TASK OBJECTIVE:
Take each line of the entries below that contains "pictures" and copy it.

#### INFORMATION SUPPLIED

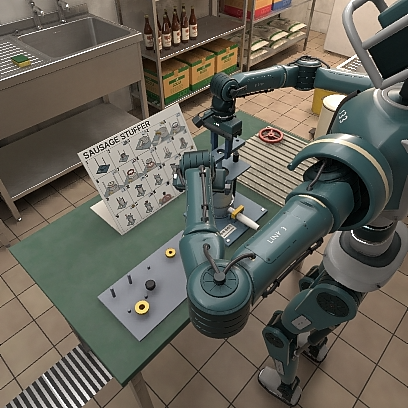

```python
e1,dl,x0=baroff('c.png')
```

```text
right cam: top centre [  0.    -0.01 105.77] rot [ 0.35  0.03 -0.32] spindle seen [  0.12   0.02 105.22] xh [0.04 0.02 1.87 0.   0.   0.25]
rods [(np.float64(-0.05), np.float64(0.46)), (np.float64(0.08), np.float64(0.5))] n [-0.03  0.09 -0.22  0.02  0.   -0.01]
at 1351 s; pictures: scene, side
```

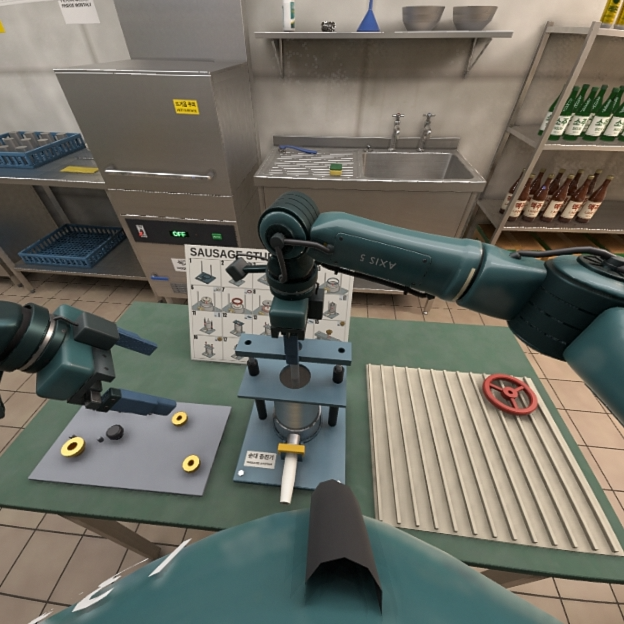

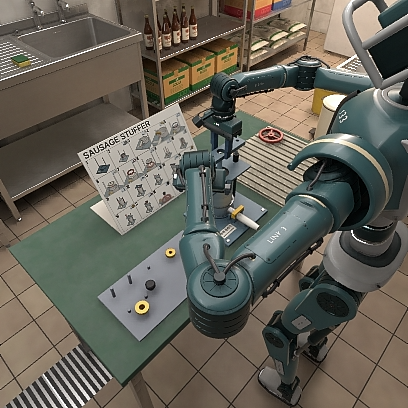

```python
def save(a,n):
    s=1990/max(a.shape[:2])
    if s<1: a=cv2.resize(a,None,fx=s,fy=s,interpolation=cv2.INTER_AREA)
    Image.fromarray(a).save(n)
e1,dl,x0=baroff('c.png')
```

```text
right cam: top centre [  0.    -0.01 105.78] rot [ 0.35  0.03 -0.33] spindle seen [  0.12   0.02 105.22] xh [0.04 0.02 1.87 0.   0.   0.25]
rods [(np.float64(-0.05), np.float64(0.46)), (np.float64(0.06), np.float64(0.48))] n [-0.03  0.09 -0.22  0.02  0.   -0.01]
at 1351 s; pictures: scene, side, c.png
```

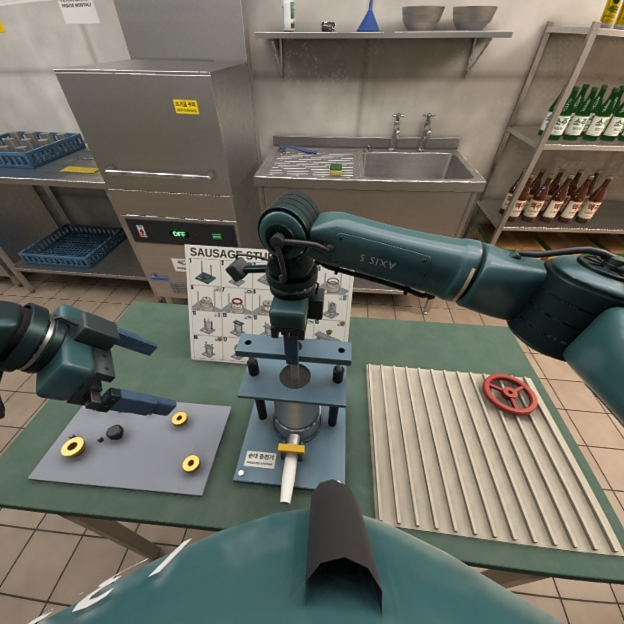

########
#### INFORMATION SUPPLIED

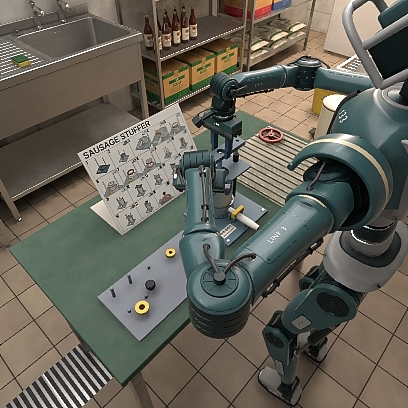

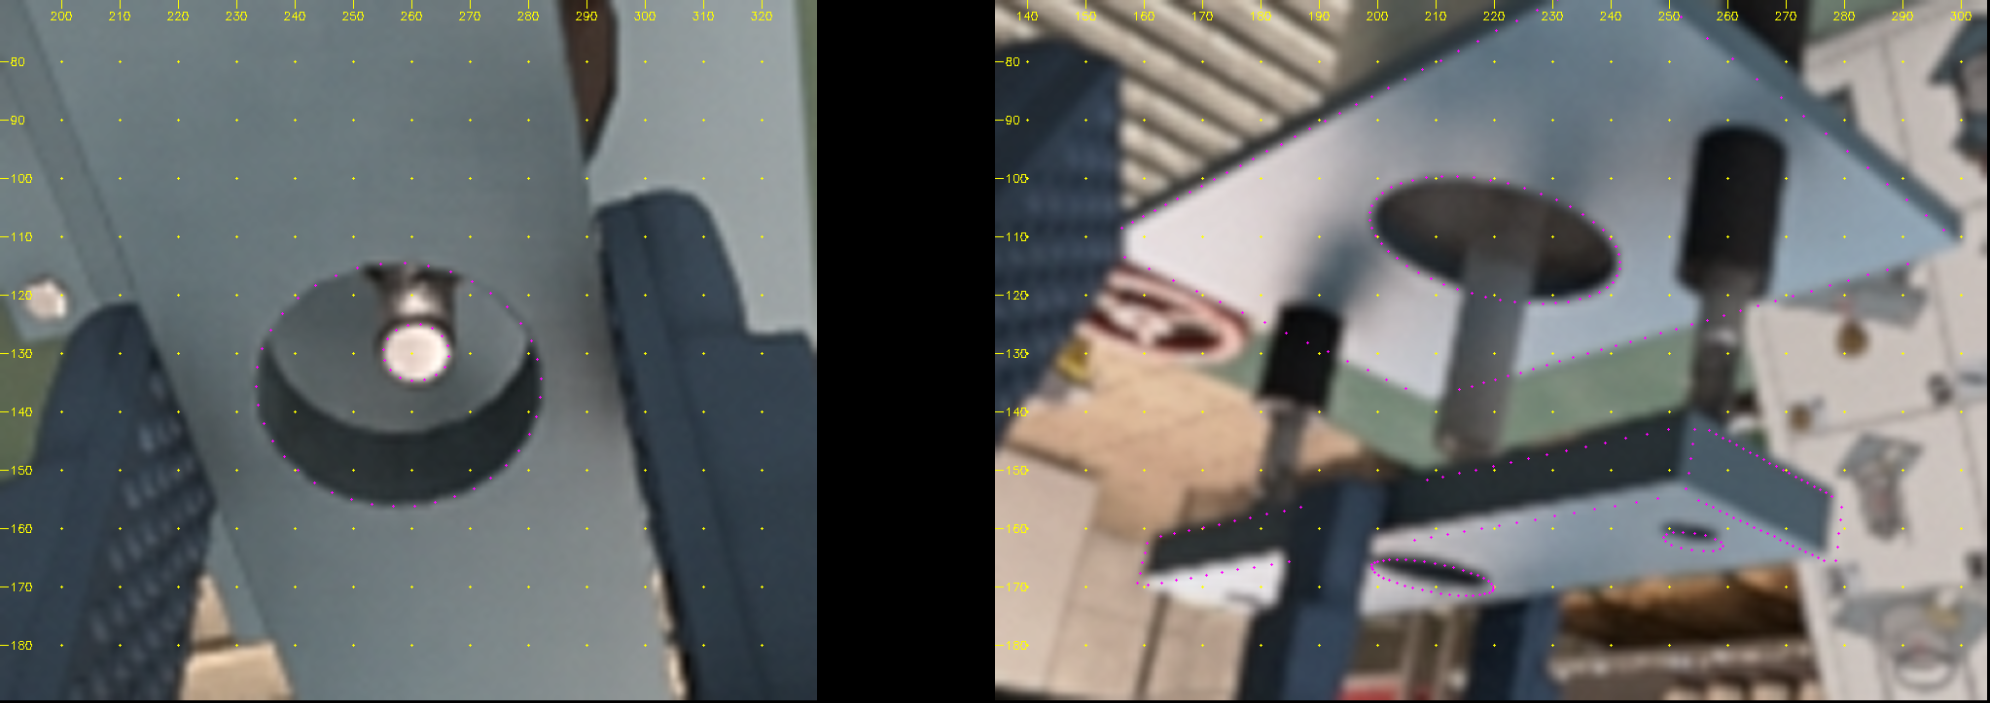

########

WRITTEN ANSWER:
at 1351 s; pictures: scene, side
at 1351 s; pictures: scene, side, c.png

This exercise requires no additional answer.